También hay voces que ven en la elección una victoria de la juventud, hastiada de la corrupción y la nostalgia del pasado. La comparación con Polonia es recurrente: muchos destacan que los conservadores polacos nunca toleraron las relaciones de Orbán con Moscú y celebran la caída del «último amigo de Putin» en la UE. Sin embargo, persiste el temor de que la burocracia europea repita sus errores, confunda una alternancia con una transformación y devuelva el control a las mismas élites que han capturado el Estado durante década y media.

Conclusión
La victoria de Péter Magyar abre una oportunidad para Hungría y para la Unión Europea. Pero la euforia inicial de Bruselas puede transformarse en frustración si no se abordan los obstáculos estructurales. La UE debe acompañar la transición con recursos y asesoramiento, sin caer en la complacencia ni imponer recetas que alimenten el euroescepticismo. Hungría necesita reformas profundas para deshacer el entramado legal y clientelar del orbanismo; de lo contrario, un nuevo gobierno podría quedarse paralizado antes de empezar.

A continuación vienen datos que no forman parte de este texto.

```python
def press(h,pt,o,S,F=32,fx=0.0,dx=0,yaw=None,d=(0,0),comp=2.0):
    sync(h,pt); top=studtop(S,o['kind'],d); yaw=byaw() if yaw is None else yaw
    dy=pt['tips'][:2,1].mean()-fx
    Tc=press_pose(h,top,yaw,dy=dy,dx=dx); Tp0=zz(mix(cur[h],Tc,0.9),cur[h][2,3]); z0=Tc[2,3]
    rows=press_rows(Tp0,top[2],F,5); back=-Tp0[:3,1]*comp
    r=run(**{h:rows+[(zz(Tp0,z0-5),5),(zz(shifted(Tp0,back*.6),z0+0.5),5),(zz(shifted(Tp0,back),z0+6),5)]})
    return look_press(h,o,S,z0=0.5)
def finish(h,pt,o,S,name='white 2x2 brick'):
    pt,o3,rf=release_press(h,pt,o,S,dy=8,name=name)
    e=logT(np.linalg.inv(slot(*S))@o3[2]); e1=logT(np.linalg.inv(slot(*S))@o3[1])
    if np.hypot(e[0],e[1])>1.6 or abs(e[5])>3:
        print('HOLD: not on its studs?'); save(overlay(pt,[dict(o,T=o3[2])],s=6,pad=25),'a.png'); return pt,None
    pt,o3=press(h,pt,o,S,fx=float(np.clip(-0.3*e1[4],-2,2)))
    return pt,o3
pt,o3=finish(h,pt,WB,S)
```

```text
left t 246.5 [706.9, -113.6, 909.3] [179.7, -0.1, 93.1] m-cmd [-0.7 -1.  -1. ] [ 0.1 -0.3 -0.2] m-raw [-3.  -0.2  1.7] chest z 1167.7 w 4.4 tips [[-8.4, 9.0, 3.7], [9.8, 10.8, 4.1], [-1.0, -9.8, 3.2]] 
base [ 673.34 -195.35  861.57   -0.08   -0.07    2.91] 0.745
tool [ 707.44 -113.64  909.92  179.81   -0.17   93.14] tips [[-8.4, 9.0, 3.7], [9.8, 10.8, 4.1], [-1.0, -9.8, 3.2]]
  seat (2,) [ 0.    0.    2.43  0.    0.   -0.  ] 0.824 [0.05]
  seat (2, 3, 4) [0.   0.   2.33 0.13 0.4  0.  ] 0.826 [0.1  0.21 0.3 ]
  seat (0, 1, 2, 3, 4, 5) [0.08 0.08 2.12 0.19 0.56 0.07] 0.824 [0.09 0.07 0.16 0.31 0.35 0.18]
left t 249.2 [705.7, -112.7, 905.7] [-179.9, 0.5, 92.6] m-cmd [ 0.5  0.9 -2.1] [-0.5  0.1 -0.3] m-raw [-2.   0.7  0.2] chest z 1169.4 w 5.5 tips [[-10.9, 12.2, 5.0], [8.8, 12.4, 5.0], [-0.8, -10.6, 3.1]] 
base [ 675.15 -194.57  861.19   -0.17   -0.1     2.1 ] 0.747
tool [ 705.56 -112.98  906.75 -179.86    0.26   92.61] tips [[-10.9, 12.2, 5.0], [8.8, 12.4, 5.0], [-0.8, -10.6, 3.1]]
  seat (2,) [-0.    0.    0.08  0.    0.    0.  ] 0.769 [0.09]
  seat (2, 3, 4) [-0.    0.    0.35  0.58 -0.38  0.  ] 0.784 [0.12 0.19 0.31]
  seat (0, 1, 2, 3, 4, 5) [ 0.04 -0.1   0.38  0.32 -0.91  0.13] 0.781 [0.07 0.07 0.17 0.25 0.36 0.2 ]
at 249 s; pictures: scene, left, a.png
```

Al mismo tiempo, Polonia refuerza su posición como mediador entre el Este y el Oeste de Europa. La cooperación entre Varsovia y Budapest puede impulsar la defensa del Estado de derecho y acelerar proyectos estratégicos, pero también desafiar ciertas directrices de Bruselas. En este tablero en movimiento, el mayor error de cálculo sería creer que la derrota de Orbán soluciona automáticamente todos los problemas. La historia reciente demuestra que los populismos se reinventan y que la reconstrucción democrática es un proceso largo y frágil.